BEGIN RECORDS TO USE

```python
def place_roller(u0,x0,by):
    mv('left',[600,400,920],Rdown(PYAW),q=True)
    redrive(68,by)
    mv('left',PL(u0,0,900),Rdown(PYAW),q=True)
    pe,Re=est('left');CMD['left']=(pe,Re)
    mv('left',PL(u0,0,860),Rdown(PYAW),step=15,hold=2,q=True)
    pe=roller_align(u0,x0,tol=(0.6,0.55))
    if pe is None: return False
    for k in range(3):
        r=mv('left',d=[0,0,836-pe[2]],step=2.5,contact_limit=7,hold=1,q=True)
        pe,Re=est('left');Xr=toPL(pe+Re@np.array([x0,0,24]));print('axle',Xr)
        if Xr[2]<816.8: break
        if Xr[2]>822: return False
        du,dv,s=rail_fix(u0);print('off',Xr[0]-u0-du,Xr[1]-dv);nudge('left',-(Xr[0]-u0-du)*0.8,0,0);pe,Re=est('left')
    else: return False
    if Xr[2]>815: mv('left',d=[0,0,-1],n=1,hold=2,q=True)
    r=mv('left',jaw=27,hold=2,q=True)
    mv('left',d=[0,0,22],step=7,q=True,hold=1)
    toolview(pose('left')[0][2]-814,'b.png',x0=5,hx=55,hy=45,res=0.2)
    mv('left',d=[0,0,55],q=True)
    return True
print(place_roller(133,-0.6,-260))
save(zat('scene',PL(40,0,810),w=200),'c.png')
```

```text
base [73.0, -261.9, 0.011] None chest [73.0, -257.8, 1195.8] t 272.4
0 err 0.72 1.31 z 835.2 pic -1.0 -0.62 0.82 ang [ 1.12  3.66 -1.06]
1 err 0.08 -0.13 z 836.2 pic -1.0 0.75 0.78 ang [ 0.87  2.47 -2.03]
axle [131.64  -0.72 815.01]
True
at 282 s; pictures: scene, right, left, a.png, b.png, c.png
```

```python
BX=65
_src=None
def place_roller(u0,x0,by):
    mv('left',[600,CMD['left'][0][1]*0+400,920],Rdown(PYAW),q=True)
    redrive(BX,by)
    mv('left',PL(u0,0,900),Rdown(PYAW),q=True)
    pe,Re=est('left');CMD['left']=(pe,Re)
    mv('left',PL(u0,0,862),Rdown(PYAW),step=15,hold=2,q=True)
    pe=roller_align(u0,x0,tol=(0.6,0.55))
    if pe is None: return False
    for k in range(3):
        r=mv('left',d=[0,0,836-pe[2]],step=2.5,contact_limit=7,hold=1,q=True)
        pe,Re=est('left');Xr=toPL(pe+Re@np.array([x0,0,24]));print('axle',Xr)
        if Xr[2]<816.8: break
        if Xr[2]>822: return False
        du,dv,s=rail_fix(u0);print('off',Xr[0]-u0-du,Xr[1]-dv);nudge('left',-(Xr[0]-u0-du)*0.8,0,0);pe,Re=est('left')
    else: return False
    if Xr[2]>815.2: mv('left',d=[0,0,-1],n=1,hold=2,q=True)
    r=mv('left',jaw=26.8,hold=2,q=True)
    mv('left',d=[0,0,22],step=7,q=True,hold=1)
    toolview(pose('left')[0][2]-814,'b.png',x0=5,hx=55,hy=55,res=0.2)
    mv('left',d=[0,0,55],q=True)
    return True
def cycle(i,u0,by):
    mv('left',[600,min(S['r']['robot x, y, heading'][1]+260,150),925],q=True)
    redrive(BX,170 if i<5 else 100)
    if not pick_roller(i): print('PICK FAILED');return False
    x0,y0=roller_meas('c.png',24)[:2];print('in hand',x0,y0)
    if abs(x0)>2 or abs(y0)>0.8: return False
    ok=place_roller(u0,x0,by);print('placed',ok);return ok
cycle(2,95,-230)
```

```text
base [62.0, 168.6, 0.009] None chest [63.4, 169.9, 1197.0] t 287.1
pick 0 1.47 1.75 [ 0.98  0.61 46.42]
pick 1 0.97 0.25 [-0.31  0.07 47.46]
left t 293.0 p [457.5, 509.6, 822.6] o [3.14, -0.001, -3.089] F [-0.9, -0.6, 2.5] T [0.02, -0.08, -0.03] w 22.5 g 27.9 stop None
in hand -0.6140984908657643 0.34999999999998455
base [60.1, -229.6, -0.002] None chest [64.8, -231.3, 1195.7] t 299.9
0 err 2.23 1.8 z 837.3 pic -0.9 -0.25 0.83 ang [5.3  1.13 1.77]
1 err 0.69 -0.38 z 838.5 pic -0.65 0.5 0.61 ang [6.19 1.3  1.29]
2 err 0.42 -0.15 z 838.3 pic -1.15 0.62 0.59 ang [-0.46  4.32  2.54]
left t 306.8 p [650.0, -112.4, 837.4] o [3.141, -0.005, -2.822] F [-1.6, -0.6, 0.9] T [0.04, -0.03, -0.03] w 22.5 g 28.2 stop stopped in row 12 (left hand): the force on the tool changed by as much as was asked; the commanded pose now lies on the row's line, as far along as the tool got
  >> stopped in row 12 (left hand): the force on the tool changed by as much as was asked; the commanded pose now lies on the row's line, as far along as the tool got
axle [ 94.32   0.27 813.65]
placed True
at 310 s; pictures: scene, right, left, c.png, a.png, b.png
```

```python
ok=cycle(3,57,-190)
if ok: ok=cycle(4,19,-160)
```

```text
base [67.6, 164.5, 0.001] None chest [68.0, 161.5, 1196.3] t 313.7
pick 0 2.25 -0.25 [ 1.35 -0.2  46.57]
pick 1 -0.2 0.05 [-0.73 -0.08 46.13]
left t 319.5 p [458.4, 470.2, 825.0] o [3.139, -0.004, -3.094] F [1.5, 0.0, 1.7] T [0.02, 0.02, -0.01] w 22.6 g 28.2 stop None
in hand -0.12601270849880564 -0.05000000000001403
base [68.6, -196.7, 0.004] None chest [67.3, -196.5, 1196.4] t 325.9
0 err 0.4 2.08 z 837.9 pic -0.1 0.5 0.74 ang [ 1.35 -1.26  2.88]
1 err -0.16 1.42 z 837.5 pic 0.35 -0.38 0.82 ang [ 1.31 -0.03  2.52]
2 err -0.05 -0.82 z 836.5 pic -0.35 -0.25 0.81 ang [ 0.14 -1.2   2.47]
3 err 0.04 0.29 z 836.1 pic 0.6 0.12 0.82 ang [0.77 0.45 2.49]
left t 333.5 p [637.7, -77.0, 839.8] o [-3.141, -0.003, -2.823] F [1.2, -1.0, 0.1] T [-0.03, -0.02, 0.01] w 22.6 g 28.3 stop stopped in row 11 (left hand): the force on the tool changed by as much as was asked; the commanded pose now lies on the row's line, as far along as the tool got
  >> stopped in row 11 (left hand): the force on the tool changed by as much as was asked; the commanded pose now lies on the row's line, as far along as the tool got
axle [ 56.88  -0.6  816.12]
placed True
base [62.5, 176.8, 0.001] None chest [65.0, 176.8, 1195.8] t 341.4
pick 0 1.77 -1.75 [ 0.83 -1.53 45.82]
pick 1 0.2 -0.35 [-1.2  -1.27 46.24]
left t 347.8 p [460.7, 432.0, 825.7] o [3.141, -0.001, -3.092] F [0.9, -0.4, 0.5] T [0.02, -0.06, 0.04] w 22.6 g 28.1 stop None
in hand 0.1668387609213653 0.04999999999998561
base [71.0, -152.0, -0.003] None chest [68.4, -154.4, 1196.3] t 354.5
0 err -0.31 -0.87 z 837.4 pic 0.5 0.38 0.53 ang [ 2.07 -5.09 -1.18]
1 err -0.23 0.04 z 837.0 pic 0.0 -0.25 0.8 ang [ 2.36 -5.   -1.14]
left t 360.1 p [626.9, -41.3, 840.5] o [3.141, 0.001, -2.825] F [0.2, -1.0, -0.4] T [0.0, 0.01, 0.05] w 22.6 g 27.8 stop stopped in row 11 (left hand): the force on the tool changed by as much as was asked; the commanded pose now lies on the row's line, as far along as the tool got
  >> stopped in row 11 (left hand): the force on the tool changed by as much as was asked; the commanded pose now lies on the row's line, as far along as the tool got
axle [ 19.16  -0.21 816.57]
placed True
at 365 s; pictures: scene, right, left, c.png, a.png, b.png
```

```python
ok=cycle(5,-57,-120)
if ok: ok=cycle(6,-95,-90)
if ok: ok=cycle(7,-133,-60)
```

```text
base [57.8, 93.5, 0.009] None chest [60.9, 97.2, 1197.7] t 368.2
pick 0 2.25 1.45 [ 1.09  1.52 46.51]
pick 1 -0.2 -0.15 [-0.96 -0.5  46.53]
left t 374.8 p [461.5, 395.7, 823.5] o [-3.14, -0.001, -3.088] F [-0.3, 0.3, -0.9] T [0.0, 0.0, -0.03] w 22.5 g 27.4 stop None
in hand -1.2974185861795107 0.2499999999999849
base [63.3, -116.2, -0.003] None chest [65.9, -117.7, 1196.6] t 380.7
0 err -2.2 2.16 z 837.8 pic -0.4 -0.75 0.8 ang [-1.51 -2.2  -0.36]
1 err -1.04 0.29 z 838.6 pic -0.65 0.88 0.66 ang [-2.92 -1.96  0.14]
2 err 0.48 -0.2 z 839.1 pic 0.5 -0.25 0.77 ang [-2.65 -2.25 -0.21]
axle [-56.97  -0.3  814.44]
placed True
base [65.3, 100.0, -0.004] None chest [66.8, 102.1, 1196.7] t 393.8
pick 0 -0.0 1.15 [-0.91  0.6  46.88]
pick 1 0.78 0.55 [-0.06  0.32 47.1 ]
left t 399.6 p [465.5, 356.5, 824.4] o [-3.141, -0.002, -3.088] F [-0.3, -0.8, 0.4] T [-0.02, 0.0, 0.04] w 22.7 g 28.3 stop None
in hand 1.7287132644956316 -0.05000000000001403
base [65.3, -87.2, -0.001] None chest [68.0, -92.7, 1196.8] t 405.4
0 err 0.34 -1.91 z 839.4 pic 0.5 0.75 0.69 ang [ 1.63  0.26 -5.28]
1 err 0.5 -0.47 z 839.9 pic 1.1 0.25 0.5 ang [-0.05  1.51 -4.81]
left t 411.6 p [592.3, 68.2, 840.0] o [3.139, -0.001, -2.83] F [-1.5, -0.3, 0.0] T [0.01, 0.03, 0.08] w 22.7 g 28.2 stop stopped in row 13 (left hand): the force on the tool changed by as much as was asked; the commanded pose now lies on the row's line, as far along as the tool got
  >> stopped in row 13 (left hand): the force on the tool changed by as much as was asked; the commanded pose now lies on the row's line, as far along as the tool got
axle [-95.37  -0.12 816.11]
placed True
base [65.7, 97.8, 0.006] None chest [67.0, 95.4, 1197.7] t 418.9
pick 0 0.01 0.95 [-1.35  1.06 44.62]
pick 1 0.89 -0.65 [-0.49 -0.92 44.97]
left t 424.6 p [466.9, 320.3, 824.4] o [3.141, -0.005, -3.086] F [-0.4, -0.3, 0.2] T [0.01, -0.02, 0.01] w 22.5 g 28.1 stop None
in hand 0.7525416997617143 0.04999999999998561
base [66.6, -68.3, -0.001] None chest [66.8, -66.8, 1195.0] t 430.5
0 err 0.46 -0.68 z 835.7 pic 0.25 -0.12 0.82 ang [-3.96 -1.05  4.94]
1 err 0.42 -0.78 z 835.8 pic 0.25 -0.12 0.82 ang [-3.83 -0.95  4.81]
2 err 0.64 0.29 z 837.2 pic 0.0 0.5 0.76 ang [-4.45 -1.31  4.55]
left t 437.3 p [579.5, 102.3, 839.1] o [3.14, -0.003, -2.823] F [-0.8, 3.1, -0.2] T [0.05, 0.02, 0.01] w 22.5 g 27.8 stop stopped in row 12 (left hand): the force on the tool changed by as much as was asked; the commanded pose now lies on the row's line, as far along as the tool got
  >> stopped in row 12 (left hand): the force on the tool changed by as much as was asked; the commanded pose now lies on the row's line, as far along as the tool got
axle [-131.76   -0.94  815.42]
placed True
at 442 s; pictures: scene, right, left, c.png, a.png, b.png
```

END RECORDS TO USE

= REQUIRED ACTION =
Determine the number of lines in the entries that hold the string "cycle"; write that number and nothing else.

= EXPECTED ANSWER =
7